I don’t sleep. Not anymore. Since becoming a mom, the sleeping ship has sailed…and I fear it may never return. Between the kids, my snoring husband, and my aching body, a full night’s sleep is a thing of the past. My three kids all sleep through the night now (most of the time) and the sleepless newborn nights are over. Sure, there are the handful of sleepless nights taking care of a sick child or cleaning up vomit…but on a regular basis, they don’t come in crying every night, don’t need to be fed in the middle of the night, or they don’t poop their pants and need to be changed (hopefully). But I still don’t sleep.
Everyone knows that once you have kids, you lose sleep. It is to be expected and is an accepted truth of parenting. As moms, we muddle through the best we can, dreaming that one day, we’ll get a full night’s sleep once again. But I didn’t expect there to be so many reasons I can’t sleep. It is not just the kids crying or being sick that keep me awake until the wee hours of the morning. It is so much more.
I remember being a kid and my parents telling me that they didn’t sleep well each night. They couldn’t sleep because they were worried, had a lot on their mind, couldn’t sleep when I wasn’t home, their back hurt, or whatever the reason of the day was. I simply couldn’t understand what the big deal was. Just go to bed and close your eyes. I was fine, my brother was fine…now just go to sleep. Now, that I am a mom myself, I get it. Moms just don’t sleep. Period.
I just recently read a story about a study that was done that reviled some very shocking results. The American Academy of Neurology and Georgia Southern University, confirms that after having children, moms sleep less. Mind blown. I am glad we spent a billion dollars on a study to prove what millions of mothers from the beginning of time could have told you. But even more shockingly, the study revealed that men’s sleep cycles don’t appear to be disturbed after having children. Wait, what? Everyone’s husband snores and sleeps soundly when mom is awake worrying, crying, or tending to the kids? I mean…I guess it makes me feel better than I am not alone.
This case and point proves true at my house every single night and I didn’t need an expensive study to prove it. I lay there awake thinking, getting up with a child, or whatever it happens to be and my hubby lays there snoring, almost completely undisturbed. Sometimes, I don’t even think he has a clue of half of the antics that go on after he has drifted off to sleepy land. Even if there are no antics happening, he still sleeps so soundly. How can the struggles of life not keep him awake? How can he not hear the screaming kid, the dog, or sleep during the crisis de jour?
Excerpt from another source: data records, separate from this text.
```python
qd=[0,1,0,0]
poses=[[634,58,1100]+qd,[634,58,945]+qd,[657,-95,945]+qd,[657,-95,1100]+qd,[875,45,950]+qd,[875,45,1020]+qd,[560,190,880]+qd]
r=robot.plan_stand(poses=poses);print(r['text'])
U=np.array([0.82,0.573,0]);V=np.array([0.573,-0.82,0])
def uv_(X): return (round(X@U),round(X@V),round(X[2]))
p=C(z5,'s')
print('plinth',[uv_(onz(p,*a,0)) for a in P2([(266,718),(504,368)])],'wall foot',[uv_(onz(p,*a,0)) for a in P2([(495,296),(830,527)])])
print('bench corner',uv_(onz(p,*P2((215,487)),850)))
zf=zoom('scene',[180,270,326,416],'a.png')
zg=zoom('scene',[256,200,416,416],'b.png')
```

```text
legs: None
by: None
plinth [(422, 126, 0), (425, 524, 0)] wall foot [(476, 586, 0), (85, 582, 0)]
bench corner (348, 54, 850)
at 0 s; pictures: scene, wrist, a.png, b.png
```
But more importantly, how can he not wake himself up with that god-awful snoring sound?
Here is a small sample of the things that keep me awake at night while my hubby is happily snoring away next to me.
- Hearing the words “my tummy hurts” before bed or whispered into your ear in the middle of the night.
- Remembering in the middle of the night that it is “red shirt day” tomorrow for first graders. I can’t forget this in the morning.
- Laying on one side with my arms numb and tingling from being asleep and back aching because the toddler wanted to sleep in our bed and share my pillow. I don’t want to wake her.
- Hearing your kids coughing all night long in the other room when they have a cold.
- Worrying about how we are going to pay for child care costs, the vacation we want to take, or home improvement we want to make.
- Listening to the youngest cry because she wants more water…she’ll eventually come in and make me get up and get her some.
- Nervously trying to figure out if the thump I just heard was the cat doing something, one of the kids falling out of bed, or a murderer breaking into the house.
- Being jolted awake in a sheer panic because the tooth fairy forgot to come or because the Elf on the Shelf didn’t move.
- Listening to the old dog make attempt after attempt to jump on the bed.
- Constantly getting kicked in the face, gut, shin…whatever by this tiny human thrashing around. How does such a small person take up so much space?
- Reliving the day’s activities making sure I didn’t forget something super important.
- And so on, and so on….All. Night. Long.
So, long story short. I don’t sleep. Moms don’t sleep. Don’t know how to change this…guess as moms we just have to learn to live in a state of pure exhaustion. I’ve had nine years of practice now, so I should be getting really good at this.